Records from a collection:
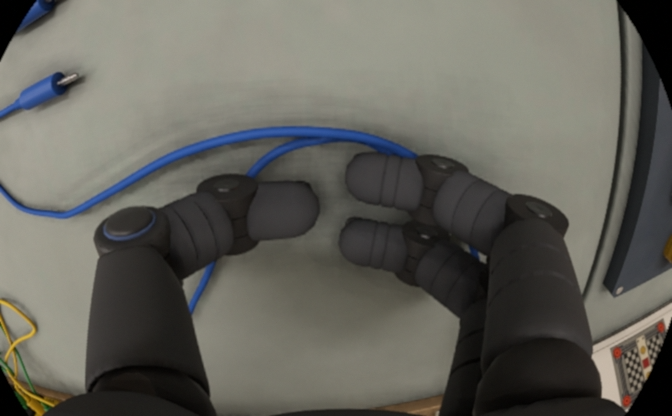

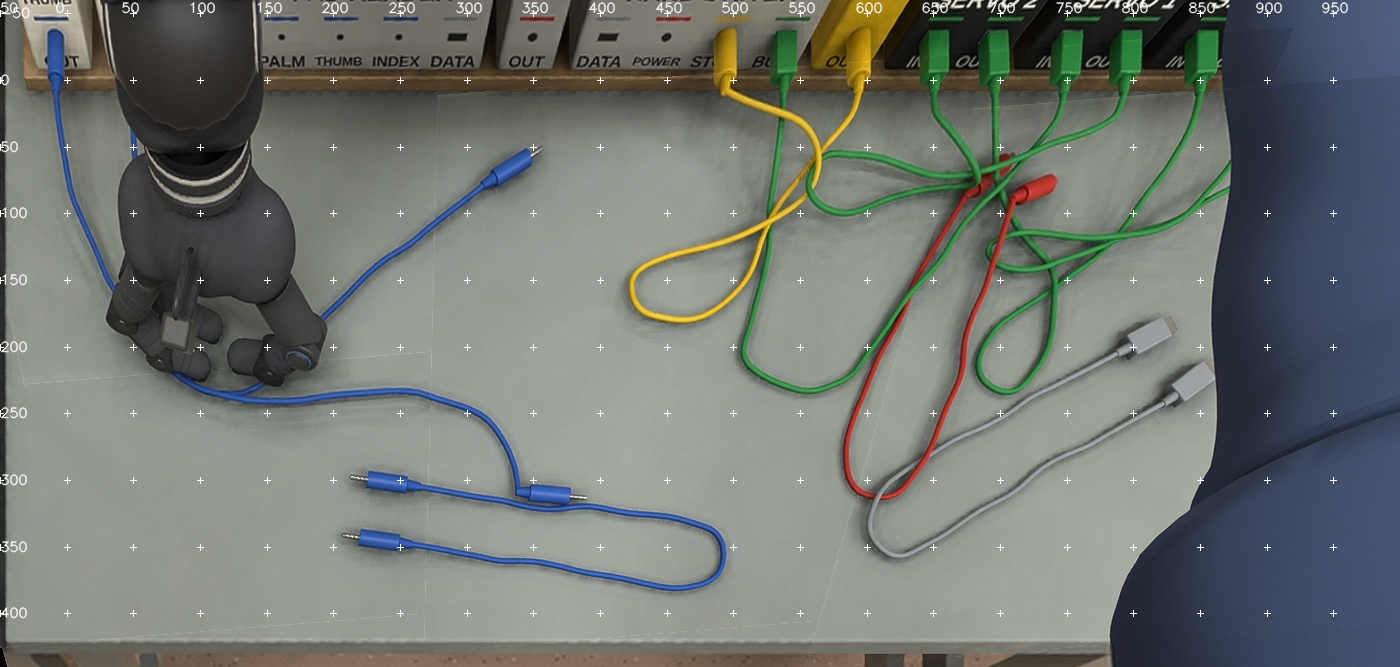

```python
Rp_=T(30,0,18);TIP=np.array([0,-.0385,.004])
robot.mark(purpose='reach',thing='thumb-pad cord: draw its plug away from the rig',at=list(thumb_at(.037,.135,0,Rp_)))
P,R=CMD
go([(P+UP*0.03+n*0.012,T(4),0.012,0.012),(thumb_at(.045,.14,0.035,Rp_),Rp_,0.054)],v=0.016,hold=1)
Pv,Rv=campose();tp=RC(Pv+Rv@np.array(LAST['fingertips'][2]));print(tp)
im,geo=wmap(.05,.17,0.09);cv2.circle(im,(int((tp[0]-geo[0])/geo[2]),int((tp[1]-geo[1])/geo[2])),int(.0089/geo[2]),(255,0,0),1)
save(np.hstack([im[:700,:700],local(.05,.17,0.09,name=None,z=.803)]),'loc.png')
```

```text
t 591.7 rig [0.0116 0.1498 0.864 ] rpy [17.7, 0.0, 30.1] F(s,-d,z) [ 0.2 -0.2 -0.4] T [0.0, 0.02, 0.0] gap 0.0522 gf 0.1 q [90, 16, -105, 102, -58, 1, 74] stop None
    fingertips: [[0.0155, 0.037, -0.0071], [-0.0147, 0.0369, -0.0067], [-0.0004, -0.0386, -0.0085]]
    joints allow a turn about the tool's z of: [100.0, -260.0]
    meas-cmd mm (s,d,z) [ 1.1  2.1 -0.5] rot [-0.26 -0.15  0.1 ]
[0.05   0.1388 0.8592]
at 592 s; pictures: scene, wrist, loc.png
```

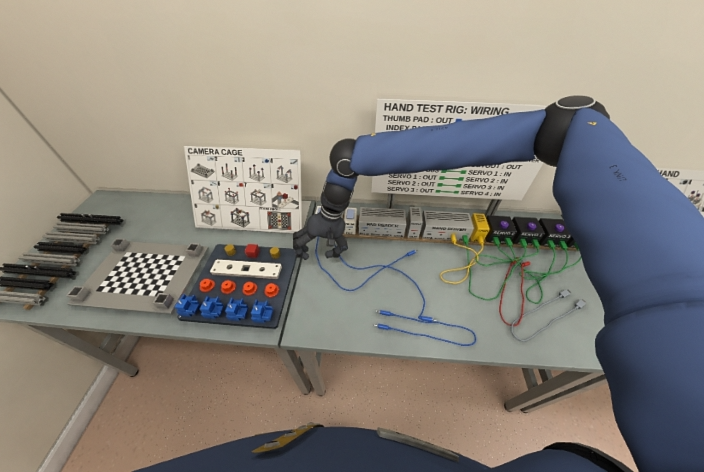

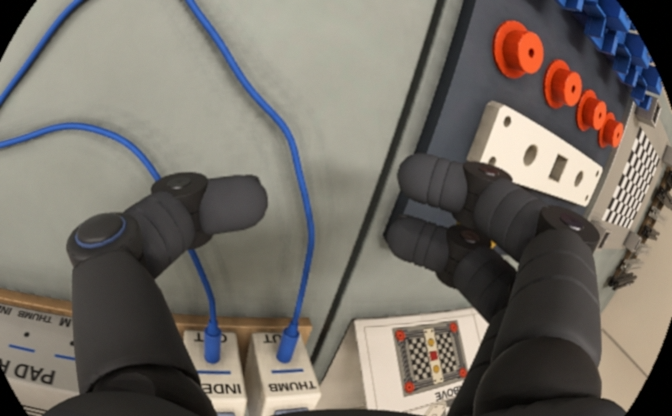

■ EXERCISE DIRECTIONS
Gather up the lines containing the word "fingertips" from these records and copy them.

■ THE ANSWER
Pv,Rv=campose();tp=RC(Pv+Rv@np.array(LAST['fingertips'][2]));print(tp)
    fingertips: [[0.0155, 0.037, -0.0071], [-0.0147, 0.0369, -0.0067], [-0.0004, -0.0386, -0.0085]]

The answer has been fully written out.